SURPRISE CHEF: Education & Recreation LP[RATING: 5] Surprise Chef’s Education & Recreation LP was a while coming wasn’t it? Almost as long as this MB post on it, in fact, with time for new fewer than six single releases in a lead-up lasting six months. It was worth the wait though. And that’s despite the fact that the ‘cinematic soul’ genre has arguably never been more popular. Time was when the idea of producing something that sounded like 70s library music or a soundtrack to a 70s movie that never existed was a novelty. Nowadays, you can’t bat ’em away with the shitty end of a stick. Not that you’d want since most of them are pretty good. Which begs the question, what has this Melbourne outfit brought to the game?

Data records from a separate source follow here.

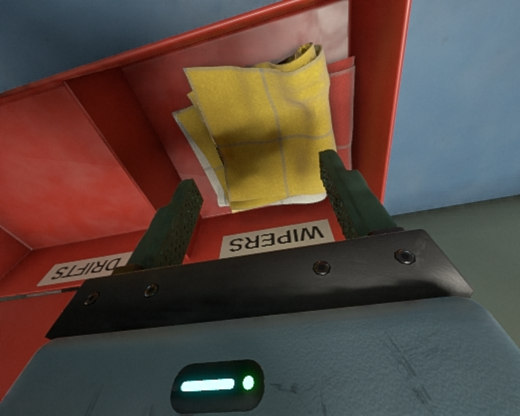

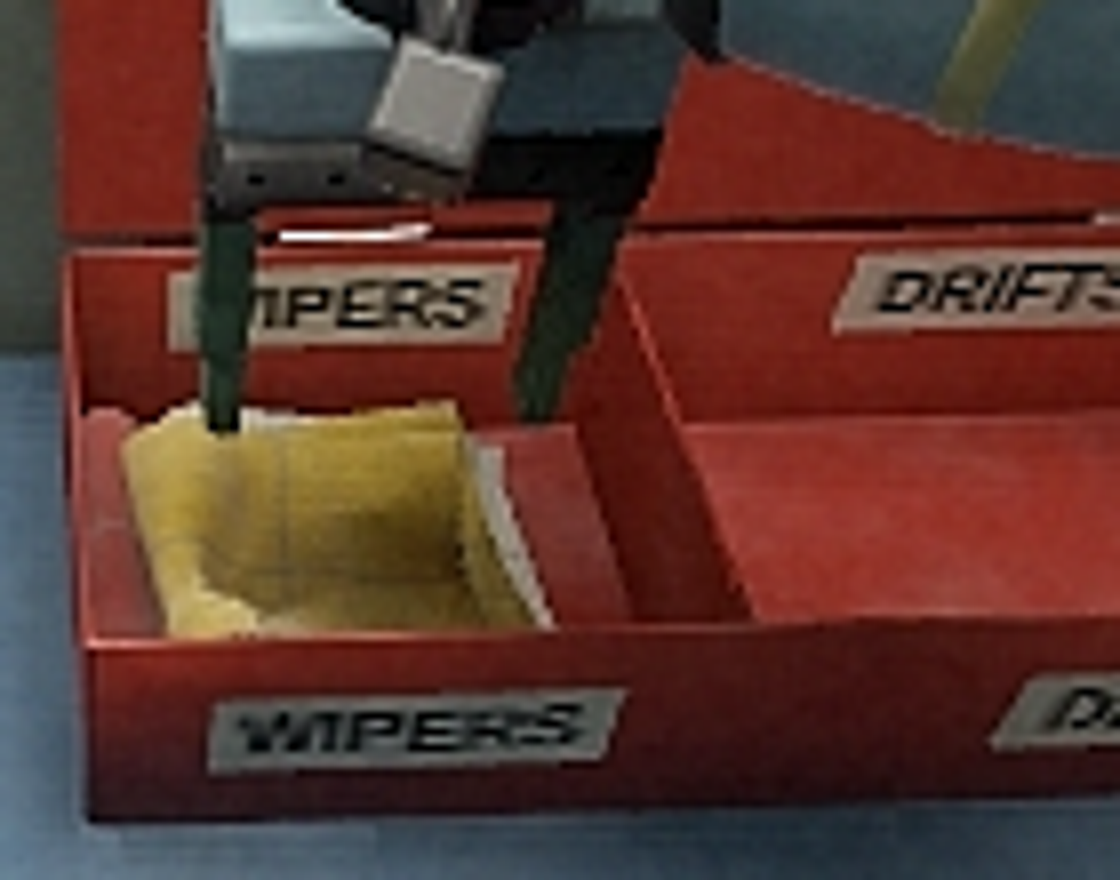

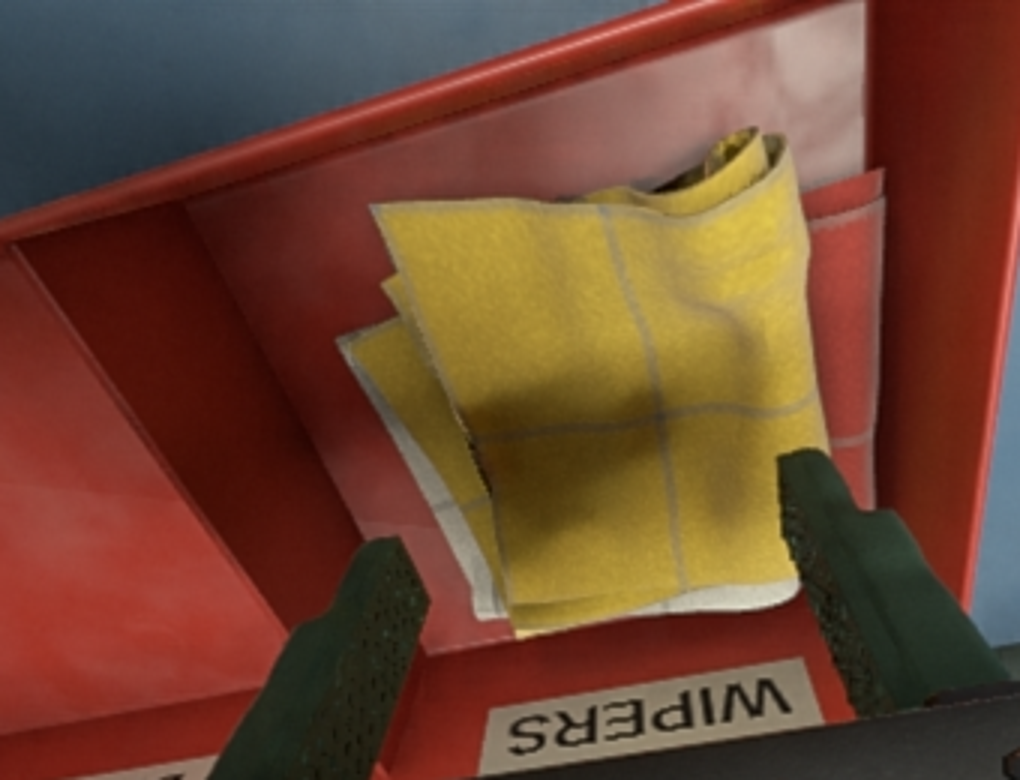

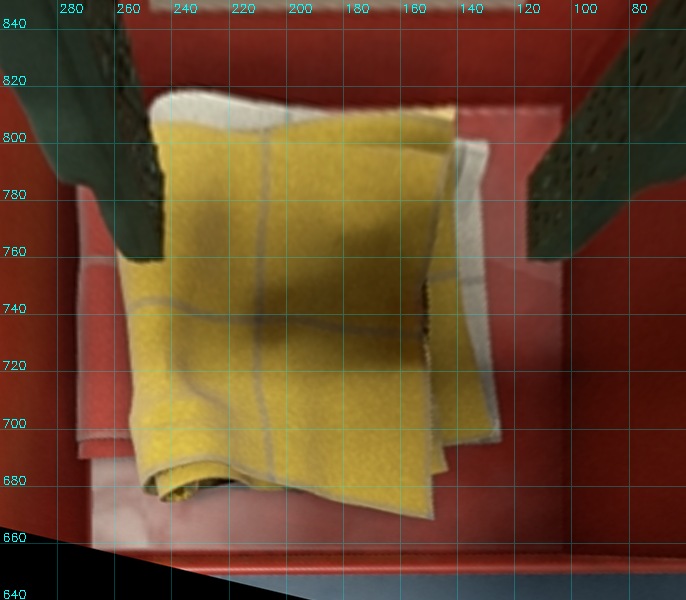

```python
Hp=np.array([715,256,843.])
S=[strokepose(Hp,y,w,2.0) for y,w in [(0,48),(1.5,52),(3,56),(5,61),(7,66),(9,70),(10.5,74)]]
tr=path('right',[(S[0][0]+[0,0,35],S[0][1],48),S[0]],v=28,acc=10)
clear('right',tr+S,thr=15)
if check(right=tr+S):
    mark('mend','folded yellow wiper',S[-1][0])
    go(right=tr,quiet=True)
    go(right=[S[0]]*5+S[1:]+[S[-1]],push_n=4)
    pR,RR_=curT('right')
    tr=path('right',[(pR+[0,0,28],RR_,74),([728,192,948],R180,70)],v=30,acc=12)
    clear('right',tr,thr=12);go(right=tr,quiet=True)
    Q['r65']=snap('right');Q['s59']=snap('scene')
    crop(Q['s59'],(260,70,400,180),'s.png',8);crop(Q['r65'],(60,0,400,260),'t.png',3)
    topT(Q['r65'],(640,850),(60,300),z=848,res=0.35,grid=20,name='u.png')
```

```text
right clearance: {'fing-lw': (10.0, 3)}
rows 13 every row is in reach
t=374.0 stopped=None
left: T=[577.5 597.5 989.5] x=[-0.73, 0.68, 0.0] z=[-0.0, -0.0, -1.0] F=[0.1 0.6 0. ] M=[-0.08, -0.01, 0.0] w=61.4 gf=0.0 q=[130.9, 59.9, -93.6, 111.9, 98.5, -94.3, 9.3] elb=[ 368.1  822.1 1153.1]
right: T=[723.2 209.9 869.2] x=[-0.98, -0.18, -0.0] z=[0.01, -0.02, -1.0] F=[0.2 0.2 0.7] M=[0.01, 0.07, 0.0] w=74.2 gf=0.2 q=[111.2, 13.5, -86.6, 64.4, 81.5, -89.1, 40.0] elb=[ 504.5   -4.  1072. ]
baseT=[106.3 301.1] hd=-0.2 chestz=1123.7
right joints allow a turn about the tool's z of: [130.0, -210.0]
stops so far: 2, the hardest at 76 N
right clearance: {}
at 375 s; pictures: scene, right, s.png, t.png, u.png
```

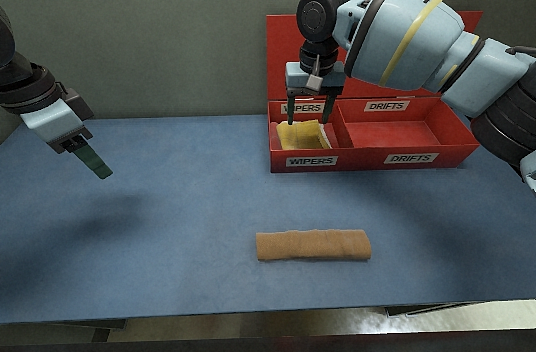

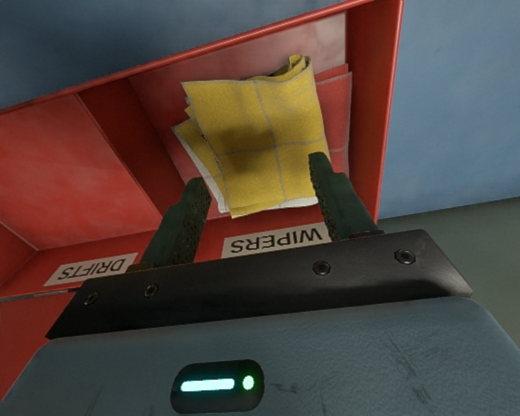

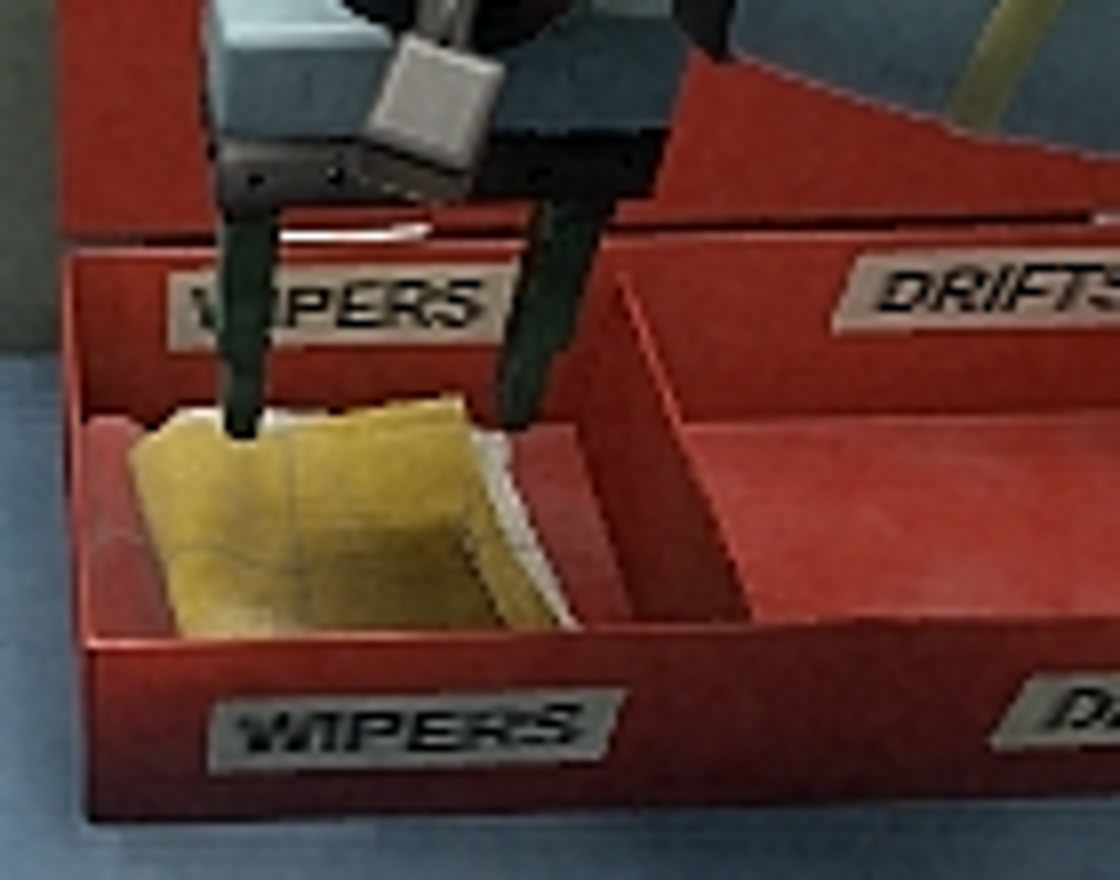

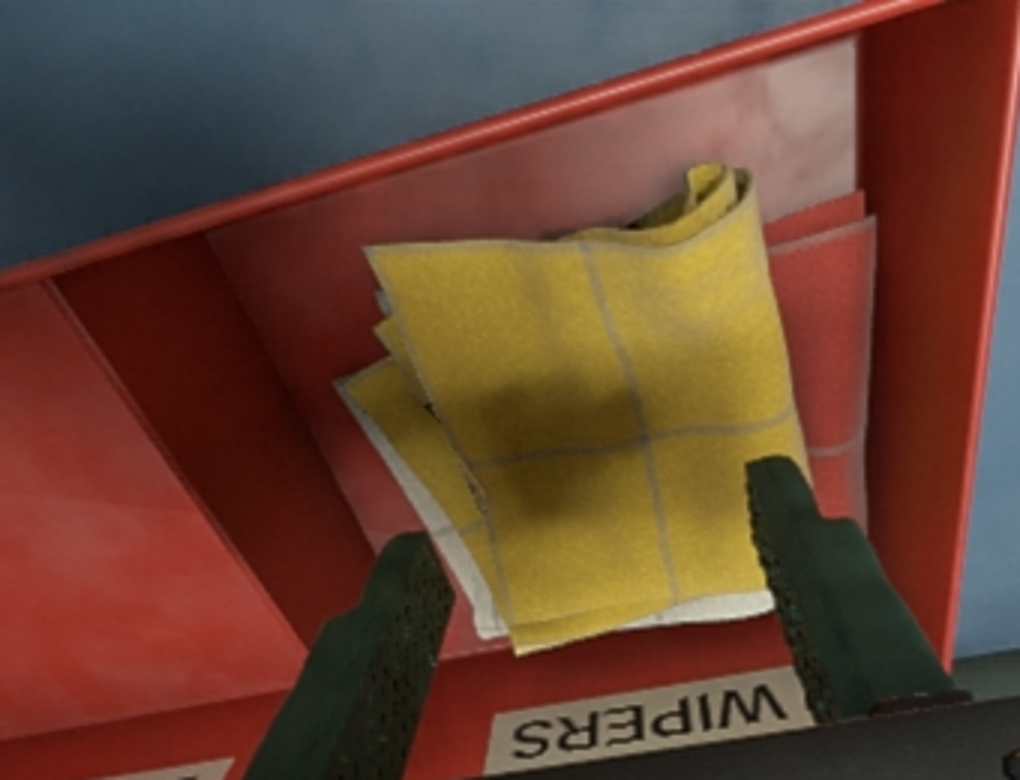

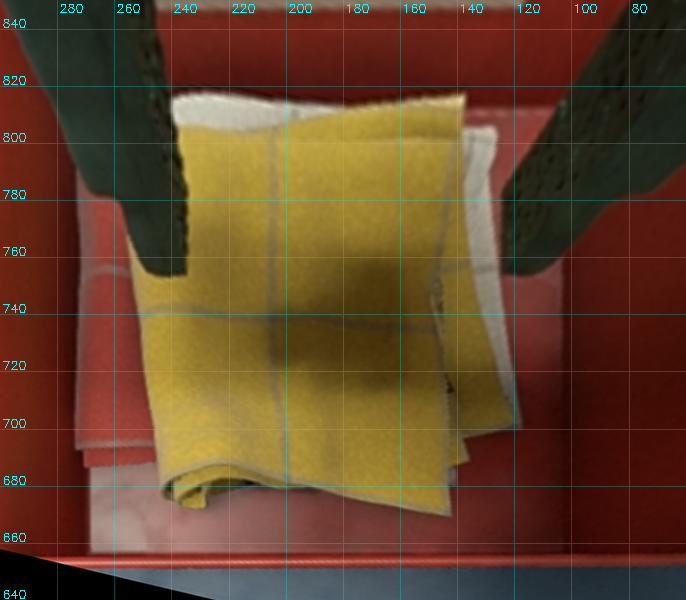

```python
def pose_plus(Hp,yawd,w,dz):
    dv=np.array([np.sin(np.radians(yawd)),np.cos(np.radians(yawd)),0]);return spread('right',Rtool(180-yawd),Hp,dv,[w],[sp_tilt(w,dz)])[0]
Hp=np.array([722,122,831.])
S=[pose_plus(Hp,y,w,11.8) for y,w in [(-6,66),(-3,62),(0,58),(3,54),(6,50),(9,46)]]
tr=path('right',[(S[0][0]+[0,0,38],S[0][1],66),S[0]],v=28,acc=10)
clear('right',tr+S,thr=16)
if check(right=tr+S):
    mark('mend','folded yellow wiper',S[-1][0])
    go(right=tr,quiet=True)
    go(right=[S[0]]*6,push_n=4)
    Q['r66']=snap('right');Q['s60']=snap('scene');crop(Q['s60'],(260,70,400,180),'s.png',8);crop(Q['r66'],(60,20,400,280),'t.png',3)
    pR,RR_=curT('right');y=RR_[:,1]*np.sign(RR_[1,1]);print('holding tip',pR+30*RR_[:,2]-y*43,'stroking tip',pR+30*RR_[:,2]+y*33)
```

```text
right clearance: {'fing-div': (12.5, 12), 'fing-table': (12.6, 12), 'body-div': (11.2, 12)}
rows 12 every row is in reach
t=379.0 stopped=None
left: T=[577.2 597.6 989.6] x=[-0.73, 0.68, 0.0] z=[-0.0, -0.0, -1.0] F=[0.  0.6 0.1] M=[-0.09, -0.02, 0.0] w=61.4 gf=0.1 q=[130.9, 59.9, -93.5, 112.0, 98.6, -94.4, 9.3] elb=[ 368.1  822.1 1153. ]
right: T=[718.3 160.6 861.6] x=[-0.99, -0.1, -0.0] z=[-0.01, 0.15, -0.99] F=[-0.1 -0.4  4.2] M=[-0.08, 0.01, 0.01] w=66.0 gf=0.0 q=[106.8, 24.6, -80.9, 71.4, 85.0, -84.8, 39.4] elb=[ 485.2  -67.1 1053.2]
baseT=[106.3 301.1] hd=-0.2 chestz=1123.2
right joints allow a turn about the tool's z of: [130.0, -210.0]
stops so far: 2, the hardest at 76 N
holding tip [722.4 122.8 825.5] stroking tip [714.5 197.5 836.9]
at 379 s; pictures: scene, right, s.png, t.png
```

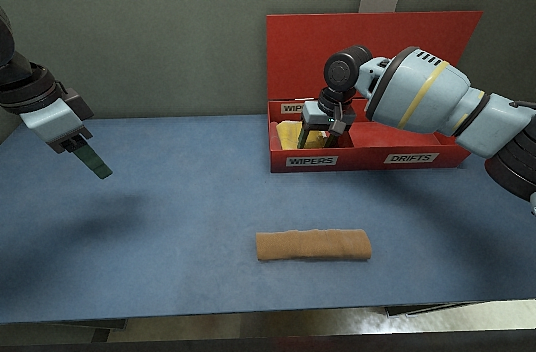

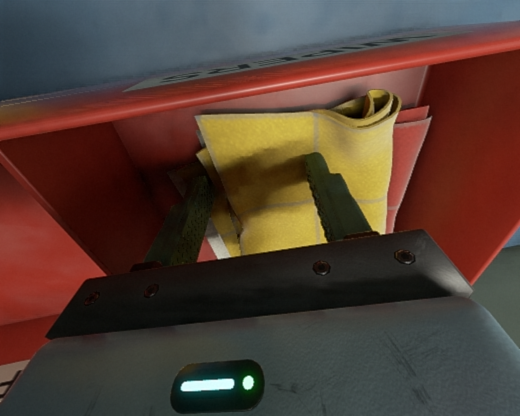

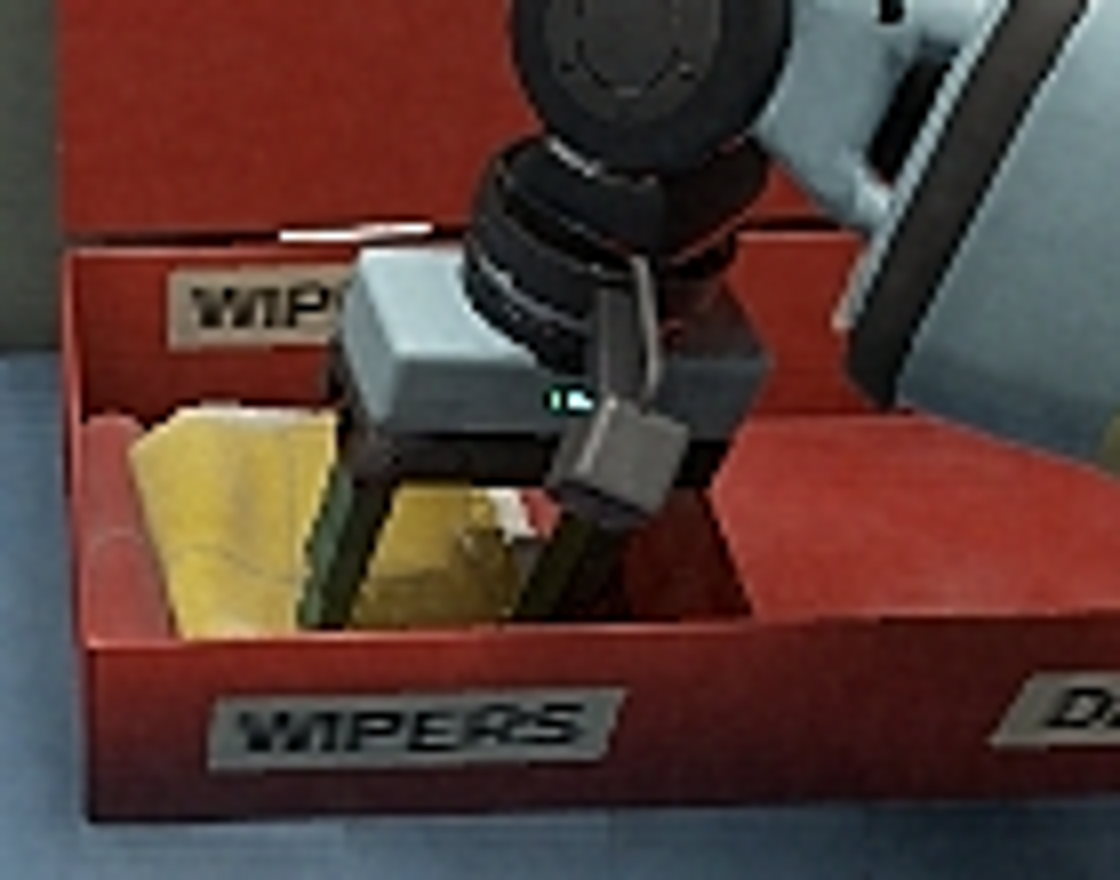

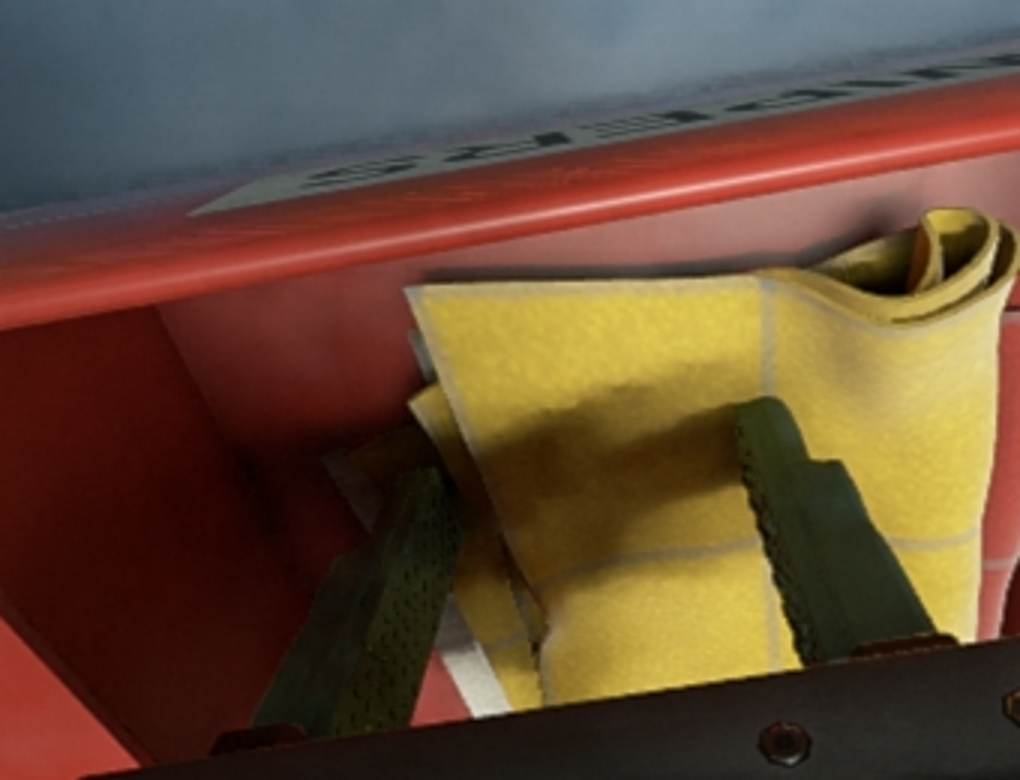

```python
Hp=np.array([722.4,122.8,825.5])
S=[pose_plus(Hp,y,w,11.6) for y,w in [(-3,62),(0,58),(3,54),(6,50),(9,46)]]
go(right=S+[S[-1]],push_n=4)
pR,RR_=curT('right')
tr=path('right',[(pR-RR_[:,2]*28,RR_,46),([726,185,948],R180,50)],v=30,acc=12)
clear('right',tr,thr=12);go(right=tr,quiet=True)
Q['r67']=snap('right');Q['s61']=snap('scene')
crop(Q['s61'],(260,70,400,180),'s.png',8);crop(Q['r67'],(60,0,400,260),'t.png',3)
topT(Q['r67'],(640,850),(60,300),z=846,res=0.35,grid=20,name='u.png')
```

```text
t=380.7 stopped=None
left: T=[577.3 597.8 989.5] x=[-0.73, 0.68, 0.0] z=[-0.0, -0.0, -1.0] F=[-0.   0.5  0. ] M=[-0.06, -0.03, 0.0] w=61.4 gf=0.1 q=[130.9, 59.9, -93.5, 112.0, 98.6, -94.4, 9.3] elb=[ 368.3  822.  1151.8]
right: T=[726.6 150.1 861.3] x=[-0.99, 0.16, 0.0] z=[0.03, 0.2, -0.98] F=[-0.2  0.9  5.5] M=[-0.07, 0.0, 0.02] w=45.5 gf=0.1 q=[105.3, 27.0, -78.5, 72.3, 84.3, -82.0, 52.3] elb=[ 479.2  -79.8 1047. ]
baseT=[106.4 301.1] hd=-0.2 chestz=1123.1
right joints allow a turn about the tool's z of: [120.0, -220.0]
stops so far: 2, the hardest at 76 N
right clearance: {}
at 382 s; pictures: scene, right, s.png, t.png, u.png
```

One thing they haven’t done is made an LP that aims to sound completely like a collection of authentic 70s library music. For one thing, the instrumentation – especially the synths adds a modern twist – see distinctive former single Velodrome. For another, the beats are often too crisply those of instrumental hip-hop while the track lengths and structures are those of those of instrumental hip-hop and soul as opposed to cuts usually much shorter (or longer) created with specific movie segments in mind. Almost as if they imagined being sampled – something which, if it isn’t in the pipeline already – is surely only a matter of time. Which brings me to the second thing they haven’t done which is imagined a movie and made a soundtrack to it. At least, they’re not making any such claims. What they have done however, is made an album that you might imagine a movie too while listening. They certainly didn’t use up all the heat in the singles either. Favourite cuts include Conversation Piece which comes on like something DJ Krush might have made 25 years ago if he’d been a multi-instrumentalist, the minimal rolling funk of opener Bakery Pledge Of Allegiance and gorgeous dreamy closer Goldie’s Lullaby. All that and it had already won the monkey’s ‘cover of the year’ award for its muted ‘Fire On The Bayou’ style. And if that font really is a font rather than a one-off created for the cover – the monkey needs to know!